A dreaded POW work detail

So, beginning in July 1942, Nichols Field became a work detail camp for American and Filipino POWs. The imprisoned men were forced to build that runway.

Prisoners were housed at the Pasay Elementary School, about 1 mile from the field. Former POW Al McGrew described his experience arriving at Pasay:

As the trucks groaned to a stop, we were prodded to the ground and lined up for a count. After the count, we were marched up on the front porch and into the school.

The building was rectangular, with a large courtyard in the center. We were lined up in the courtyard and stood waiting. In a short while Japanese guards came from the front of the building and counted off twenty men. These were herded to the first [class] room we passed when we entered from the front porch. The next twenty men were counted off and led to the second room….This continued until most of the rooms on that side of the building were occupied.

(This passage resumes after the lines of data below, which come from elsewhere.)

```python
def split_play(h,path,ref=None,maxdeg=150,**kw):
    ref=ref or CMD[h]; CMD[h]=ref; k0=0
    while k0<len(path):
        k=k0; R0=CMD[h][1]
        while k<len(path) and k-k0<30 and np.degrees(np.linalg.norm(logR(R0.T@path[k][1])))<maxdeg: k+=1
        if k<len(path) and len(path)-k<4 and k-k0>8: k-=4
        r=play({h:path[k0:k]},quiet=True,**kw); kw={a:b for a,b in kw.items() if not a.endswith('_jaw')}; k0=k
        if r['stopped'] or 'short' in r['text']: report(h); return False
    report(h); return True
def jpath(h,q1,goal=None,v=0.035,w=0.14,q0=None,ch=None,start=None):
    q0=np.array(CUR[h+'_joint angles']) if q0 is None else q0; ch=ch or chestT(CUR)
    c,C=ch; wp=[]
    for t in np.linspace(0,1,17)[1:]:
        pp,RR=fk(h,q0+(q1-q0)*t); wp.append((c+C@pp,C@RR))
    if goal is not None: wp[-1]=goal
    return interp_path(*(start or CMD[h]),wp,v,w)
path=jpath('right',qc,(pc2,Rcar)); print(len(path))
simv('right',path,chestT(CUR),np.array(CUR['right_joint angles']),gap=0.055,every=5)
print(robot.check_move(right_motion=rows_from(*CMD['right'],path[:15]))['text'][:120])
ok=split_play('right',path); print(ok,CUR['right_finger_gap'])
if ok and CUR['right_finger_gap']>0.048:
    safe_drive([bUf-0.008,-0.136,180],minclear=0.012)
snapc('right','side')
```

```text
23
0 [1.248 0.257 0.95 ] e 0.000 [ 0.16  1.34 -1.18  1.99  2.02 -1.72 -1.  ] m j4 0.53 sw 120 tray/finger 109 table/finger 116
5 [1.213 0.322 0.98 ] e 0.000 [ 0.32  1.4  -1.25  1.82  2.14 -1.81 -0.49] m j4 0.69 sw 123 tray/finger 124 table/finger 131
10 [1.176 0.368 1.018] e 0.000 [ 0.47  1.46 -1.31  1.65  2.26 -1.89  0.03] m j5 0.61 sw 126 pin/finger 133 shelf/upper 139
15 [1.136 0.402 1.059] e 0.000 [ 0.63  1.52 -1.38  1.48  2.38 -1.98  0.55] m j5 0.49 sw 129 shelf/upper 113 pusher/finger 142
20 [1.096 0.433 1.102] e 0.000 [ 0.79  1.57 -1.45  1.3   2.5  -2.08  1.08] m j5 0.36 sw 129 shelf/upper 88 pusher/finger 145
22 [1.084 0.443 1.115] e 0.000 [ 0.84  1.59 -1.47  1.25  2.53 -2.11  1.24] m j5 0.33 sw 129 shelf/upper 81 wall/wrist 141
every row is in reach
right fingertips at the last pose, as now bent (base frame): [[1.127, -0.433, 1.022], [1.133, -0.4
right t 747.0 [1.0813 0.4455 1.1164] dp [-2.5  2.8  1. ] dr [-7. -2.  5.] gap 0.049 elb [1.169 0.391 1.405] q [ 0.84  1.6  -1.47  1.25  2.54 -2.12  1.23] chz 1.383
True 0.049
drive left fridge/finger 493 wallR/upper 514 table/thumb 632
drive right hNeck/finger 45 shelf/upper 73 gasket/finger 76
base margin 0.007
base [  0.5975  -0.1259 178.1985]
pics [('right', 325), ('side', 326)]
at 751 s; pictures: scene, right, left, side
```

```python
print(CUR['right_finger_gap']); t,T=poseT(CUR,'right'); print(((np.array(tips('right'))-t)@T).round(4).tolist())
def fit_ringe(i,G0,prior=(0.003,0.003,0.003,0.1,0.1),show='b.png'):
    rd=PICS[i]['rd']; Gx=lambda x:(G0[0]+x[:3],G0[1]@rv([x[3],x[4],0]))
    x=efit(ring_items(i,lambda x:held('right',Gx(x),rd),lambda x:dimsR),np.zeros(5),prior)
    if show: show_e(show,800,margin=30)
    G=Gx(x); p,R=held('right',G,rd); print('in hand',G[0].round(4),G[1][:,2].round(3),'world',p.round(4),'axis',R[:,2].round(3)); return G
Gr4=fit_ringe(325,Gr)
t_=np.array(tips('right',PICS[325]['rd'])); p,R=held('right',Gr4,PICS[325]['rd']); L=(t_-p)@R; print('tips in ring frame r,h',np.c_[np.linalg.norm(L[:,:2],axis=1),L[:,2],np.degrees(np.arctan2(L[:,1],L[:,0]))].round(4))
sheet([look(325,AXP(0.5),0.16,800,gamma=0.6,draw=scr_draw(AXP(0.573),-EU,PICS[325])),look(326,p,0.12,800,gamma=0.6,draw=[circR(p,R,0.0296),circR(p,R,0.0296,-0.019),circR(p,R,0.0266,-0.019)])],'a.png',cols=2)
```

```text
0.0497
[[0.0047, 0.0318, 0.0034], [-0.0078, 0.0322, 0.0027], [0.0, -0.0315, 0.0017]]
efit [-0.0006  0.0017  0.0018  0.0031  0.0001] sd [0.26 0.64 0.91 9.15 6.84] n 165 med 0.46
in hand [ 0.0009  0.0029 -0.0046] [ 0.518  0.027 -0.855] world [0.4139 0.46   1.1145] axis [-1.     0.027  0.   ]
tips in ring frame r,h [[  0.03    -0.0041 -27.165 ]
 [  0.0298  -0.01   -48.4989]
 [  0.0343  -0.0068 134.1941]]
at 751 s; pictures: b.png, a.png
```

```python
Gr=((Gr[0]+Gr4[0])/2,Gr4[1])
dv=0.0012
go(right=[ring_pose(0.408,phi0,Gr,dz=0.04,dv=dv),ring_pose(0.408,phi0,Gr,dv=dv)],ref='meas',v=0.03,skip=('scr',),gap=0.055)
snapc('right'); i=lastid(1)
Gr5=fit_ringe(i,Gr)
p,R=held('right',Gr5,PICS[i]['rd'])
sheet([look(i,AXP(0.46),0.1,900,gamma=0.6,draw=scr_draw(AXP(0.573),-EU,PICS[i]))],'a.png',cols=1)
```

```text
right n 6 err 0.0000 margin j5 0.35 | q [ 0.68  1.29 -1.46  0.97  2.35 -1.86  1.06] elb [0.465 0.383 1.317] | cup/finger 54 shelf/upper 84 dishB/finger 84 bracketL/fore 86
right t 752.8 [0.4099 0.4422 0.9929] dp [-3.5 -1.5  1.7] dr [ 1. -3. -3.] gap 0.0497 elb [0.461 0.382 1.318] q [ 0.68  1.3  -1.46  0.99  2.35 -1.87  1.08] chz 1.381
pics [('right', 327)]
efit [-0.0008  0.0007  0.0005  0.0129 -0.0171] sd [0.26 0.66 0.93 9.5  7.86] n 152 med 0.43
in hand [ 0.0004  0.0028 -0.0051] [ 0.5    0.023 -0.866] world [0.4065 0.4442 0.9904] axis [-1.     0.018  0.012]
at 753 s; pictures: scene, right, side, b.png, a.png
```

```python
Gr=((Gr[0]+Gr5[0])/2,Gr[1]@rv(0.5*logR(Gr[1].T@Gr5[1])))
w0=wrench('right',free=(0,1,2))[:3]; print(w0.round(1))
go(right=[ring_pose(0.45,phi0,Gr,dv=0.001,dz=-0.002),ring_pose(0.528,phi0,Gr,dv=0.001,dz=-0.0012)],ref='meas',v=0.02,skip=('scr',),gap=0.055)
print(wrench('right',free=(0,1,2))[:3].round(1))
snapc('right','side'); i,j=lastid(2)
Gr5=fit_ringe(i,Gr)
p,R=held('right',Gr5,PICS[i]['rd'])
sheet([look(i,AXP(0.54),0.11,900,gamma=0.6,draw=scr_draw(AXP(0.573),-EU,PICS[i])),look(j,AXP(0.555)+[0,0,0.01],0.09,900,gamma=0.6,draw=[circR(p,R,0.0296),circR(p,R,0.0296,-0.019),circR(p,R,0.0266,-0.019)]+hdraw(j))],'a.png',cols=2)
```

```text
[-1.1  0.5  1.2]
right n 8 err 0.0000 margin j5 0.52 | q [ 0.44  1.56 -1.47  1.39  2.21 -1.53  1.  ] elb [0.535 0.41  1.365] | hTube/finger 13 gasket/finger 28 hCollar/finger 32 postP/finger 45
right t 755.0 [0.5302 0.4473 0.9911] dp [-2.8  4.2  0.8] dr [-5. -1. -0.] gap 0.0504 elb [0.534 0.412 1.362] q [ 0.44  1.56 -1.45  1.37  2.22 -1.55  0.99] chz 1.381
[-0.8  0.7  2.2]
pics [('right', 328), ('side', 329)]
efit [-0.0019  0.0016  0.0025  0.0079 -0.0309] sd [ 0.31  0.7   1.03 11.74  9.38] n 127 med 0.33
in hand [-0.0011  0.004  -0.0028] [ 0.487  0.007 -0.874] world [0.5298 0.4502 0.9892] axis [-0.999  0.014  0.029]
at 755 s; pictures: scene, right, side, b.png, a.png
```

[In each classroom] a row of ten men slept at right angles to the aisle way, and the other ten…were located in the second row [with about 10 inches of space between rows]. Each of us placed our sparse belongings at the head of our “beds” to serve as a pillow. The thin, woven bamboo matting that covered the sleeping surfaces offered little protection for our now lean bodies….

In order to build the large runways that the Japanese wanted, the POWs leveled hillsides by hand–with pick and shovel. They were forced to dig, day and night, at the base of a hill until the dirt collapsed. They then loaded the dirt and rocks into small mining carts and hauled it away. Men who couldn’t get out of the hillside collapse were buried alive.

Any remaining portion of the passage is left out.